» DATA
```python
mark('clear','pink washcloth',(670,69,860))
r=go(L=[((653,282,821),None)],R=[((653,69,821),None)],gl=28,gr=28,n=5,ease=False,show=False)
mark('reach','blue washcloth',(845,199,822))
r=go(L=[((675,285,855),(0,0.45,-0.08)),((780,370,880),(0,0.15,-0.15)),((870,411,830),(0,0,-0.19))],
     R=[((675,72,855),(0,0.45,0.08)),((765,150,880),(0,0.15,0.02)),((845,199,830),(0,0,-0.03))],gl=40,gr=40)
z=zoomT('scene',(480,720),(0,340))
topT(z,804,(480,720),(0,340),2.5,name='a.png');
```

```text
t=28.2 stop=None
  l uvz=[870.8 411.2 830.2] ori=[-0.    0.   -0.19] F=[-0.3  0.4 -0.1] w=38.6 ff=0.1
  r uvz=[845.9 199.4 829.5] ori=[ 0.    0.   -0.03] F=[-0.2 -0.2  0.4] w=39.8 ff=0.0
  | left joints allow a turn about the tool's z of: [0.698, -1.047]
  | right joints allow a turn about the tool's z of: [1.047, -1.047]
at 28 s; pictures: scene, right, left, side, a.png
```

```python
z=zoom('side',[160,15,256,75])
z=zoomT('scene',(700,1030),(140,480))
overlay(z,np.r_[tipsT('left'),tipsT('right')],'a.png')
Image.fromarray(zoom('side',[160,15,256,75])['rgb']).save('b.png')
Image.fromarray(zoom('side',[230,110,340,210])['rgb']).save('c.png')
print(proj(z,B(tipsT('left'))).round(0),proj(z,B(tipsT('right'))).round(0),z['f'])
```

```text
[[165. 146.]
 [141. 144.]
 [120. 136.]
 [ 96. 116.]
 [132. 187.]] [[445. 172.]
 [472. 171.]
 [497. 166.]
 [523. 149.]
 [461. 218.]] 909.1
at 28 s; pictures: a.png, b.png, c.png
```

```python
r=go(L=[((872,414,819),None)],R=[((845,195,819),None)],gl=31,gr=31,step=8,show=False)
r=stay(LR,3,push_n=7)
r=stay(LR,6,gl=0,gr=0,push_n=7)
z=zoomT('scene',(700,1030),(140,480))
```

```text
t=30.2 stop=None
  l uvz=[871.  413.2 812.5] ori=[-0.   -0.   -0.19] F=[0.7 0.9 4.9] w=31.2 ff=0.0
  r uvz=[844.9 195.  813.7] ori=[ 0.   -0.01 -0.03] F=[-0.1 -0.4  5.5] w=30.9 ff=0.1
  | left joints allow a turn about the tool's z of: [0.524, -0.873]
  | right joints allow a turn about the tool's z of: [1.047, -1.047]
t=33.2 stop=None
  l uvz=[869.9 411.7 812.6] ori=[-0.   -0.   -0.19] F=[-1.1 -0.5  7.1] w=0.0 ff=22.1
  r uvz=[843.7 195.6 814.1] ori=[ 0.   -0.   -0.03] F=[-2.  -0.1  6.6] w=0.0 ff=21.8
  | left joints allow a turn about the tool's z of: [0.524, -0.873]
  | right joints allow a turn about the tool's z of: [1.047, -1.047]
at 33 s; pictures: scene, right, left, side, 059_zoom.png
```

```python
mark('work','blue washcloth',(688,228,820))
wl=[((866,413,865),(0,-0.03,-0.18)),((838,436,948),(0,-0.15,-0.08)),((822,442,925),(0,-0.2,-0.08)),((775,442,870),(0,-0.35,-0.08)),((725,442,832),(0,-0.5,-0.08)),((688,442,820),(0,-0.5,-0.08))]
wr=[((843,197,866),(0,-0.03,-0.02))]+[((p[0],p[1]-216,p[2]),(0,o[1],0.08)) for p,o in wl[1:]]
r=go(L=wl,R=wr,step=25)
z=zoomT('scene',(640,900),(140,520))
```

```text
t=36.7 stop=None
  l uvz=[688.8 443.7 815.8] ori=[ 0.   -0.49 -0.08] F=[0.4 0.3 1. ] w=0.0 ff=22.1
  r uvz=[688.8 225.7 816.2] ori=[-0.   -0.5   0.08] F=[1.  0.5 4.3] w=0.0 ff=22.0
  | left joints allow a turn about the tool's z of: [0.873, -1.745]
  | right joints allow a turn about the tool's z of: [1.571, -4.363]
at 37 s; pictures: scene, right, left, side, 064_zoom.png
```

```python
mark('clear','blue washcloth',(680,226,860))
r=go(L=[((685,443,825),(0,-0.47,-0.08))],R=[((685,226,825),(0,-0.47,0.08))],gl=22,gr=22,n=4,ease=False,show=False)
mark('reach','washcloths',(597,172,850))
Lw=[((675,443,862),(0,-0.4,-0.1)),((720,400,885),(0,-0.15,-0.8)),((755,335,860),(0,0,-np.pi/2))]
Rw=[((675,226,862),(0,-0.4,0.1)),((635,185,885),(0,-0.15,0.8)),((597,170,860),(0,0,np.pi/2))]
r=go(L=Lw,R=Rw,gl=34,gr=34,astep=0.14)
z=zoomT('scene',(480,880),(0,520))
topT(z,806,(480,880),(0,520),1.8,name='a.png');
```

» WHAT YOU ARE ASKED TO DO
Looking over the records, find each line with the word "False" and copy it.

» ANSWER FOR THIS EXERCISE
r=go(L=[((653,282,821),None)],R=[((653,69,821),None)],gl=28,gr=28,n=5,ease=False,show=False)
r=go(L=[((872,414,819),None)],R=[((845,195,819),None)],gl=31,gr=31,step=8,show=False)
r=go(L=[((685,443,825),(0,-0.47,-0.08))],R=[((685,226,825),(0,-0.47,0.08))],gl=22,gr=22,n=4,ease=False,show=False)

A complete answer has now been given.